Jean-Jacques sort un troisième 45 T en solo : Back to the city again et Laëtitia.

Il accepte de prêter son concours à un 45 T pour Tai Phong : Back again (écrit par Jean-Jacques) et Cherry (Khanh Mai). Cherry est le premier duo entre Jean-Jacques et Michael Jones...

 

1979

 

Une année de doute pour Jean-Jacques, marquée par une production aussi importante que variée.

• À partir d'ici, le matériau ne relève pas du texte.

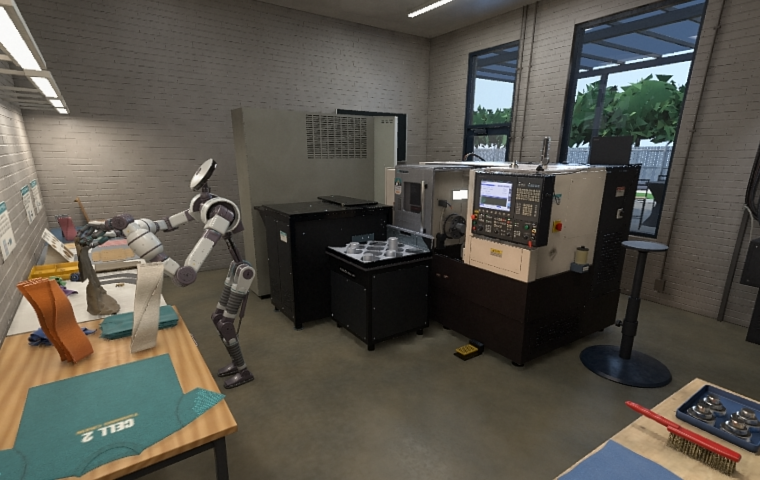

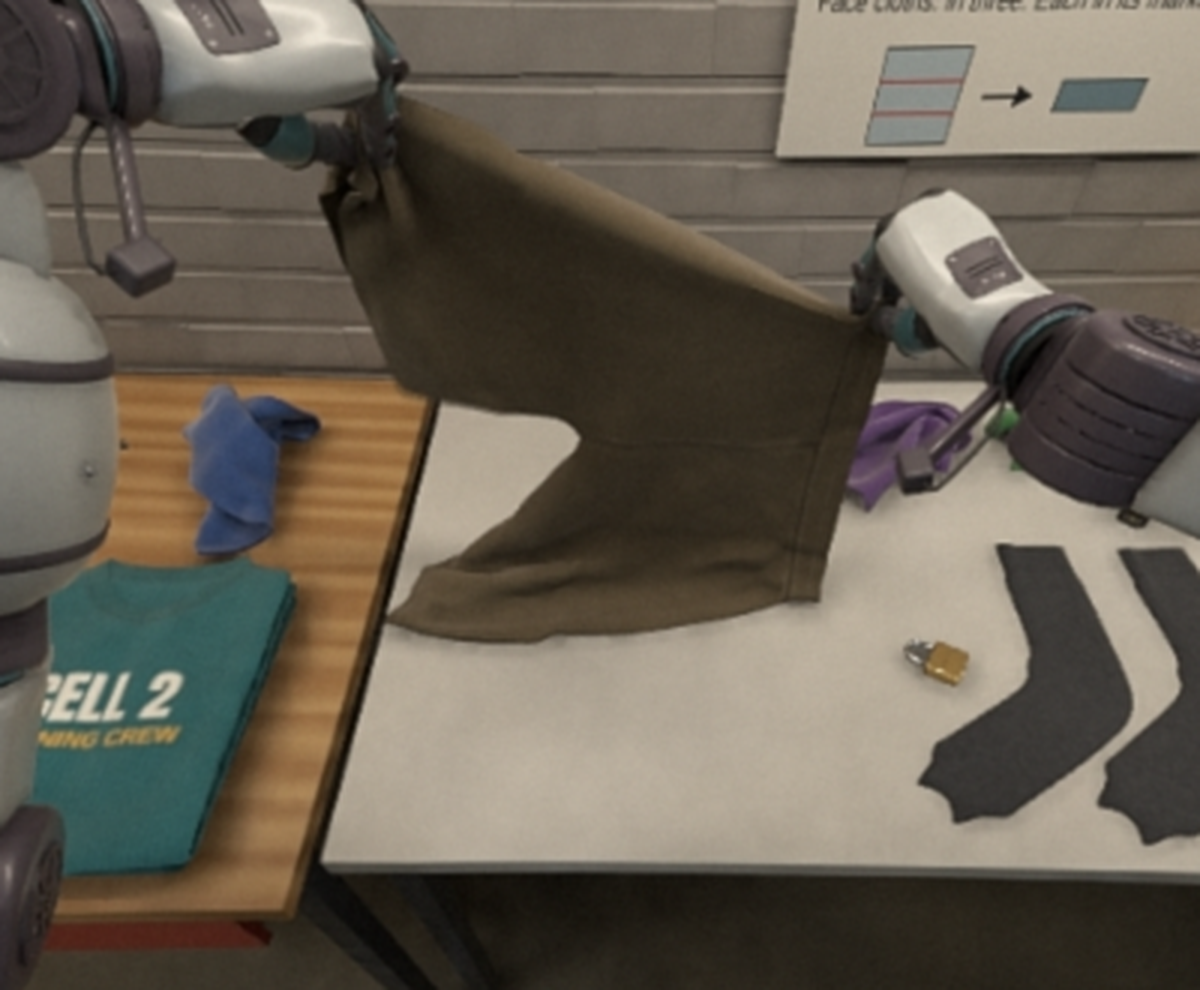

Il accepte de revenir faire un tour pour le troisième et dernier album de Tai Phong, au titre révélateur : Last flight. Jean-Jacques signe deux titres empreints de nostalgie pour cette période : End of an end et Sad passion.

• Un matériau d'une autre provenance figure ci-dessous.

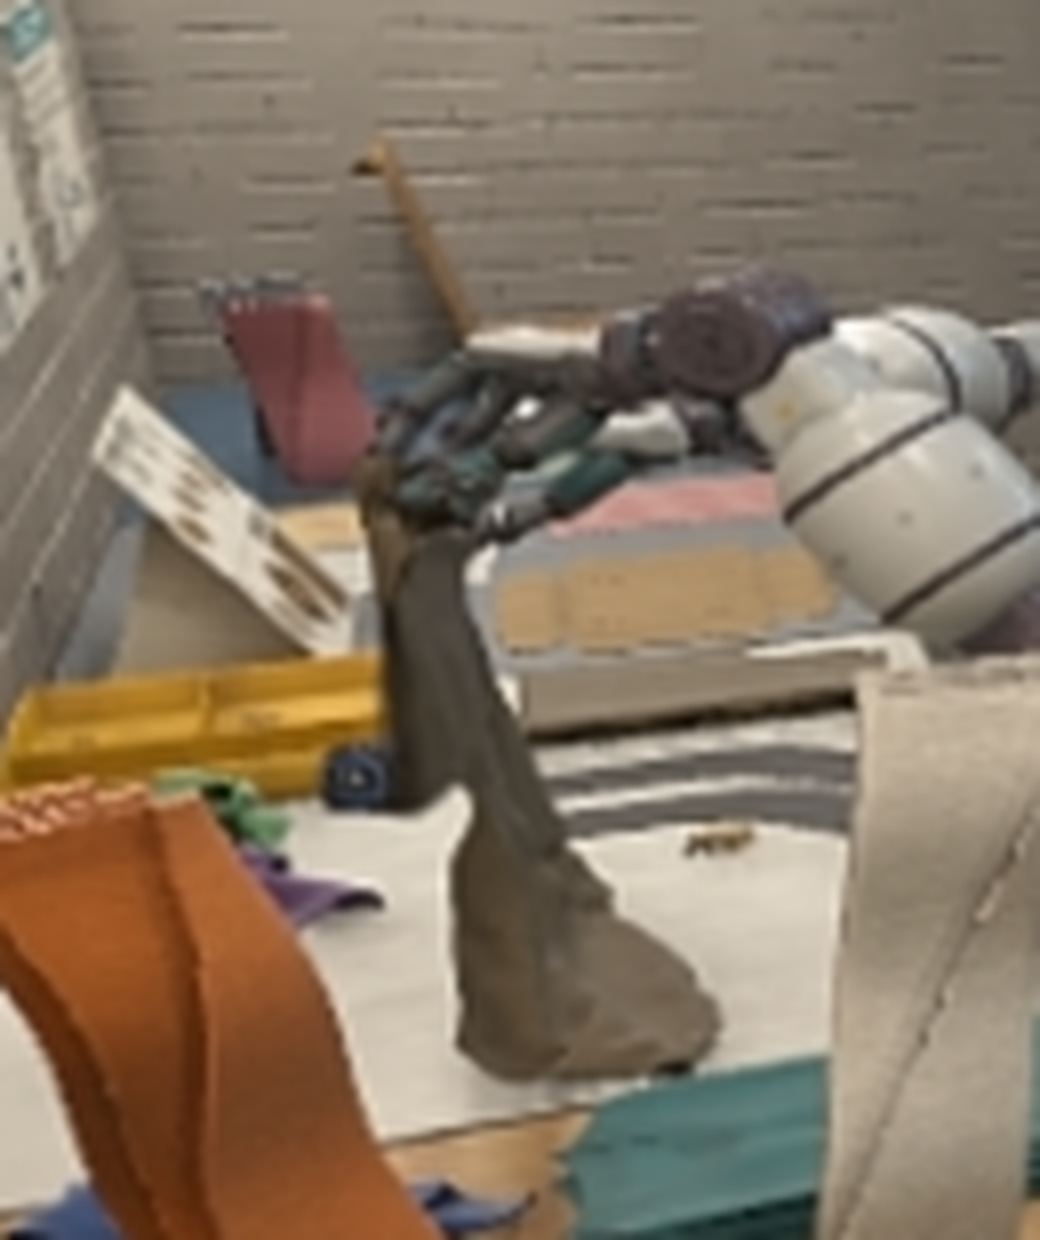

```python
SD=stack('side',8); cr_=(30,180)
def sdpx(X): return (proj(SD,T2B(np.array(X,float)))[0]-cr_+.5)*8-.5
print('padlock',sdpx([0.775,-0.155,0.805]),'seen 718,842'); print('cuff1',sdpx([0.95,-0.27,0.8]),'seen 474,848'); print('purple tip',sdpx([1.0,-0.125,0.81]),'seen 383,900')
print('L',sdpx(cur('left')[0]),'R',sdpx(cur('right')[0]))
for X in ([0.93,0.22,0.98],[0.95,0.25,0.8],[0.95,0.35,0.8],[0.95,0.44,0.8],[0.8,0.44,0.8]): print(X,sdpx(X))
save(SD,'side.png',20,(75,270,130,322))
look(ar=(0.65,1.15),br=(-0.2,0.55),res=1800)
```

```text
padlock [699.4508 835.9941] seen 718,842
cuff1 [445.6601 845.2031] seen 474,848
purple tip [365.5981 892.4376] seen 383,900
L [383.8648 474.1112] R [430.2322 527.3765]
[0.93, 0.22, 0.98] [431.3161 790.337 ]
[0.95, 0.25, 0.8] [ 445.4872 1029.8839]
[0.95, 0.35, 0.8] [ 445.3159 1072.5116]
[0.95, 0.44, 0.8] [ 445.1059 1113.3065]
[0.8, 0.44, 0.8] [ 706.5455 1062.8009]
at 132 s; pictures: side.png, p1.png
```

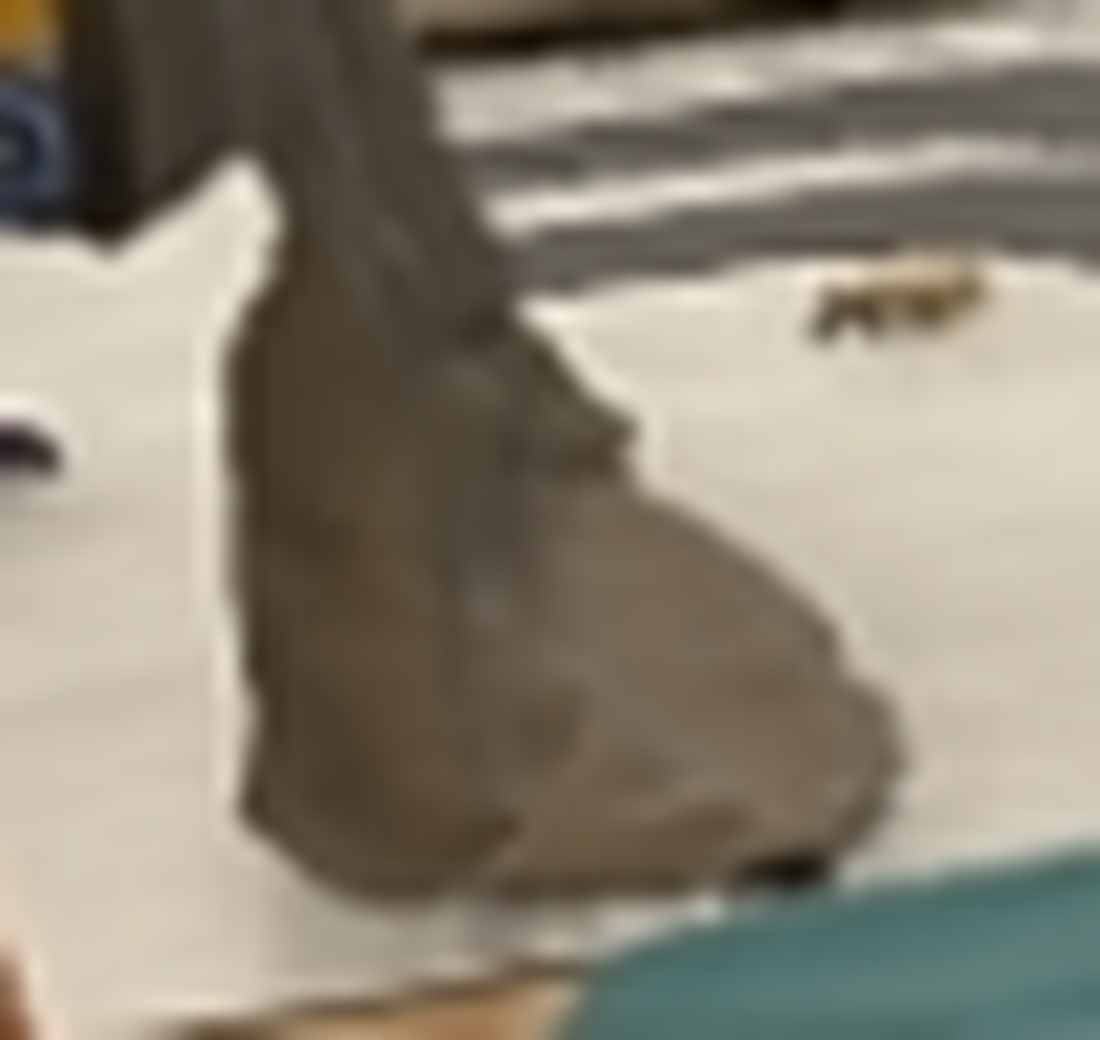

Un autre 45 T de Tai Phong avec des titres inédits (Fed up, de Jean-Jacques, et Shanghaï Casino, de Khan Mai) sort pour plonger aussitôt dans l'anonymat.

Un maxi 45 T réalisé par Khanh Mai sort sous le nom de Tai Phong, qui reste une pièce unique : en face A, on trouve différentes fréquences qui permettent le réglage des platines de l'époque. En face B, deux titres : Sono et Rise above the wind. Ce dernier titre, qui dure dix-neuf minutes, comprend des répétitions et l'accordage des différents instruments.

A cette époque, bien qu'il soit toujours employé du magasin de sport de Robert, et que Catherine soit sur le point d'achever ses études de psychologie, la venue au monde de Caroline deux ans plus tôt ne permet pas à Jean-Jacques d'assurer un train de vie décent à sa famille. Il enregistre donc un 45 T et un maxi 45 T de reprises de tubes des années 60, à la Rockcollection, qu'il intitule Slow me again, et qu'il signe sous le nom de Sweet Memories. Sur la face B du maxi 45 T, on peut trouver la version anglaise de Les nuits de solitude, Just a dream, proposé à Tai Phong et refusé par Khanh Mai.

Tai Phong se dissout. "Le groupe s'est arrêté parce que les groupes, ça meurt", déclare Jean-Jacques quelques années plus tard.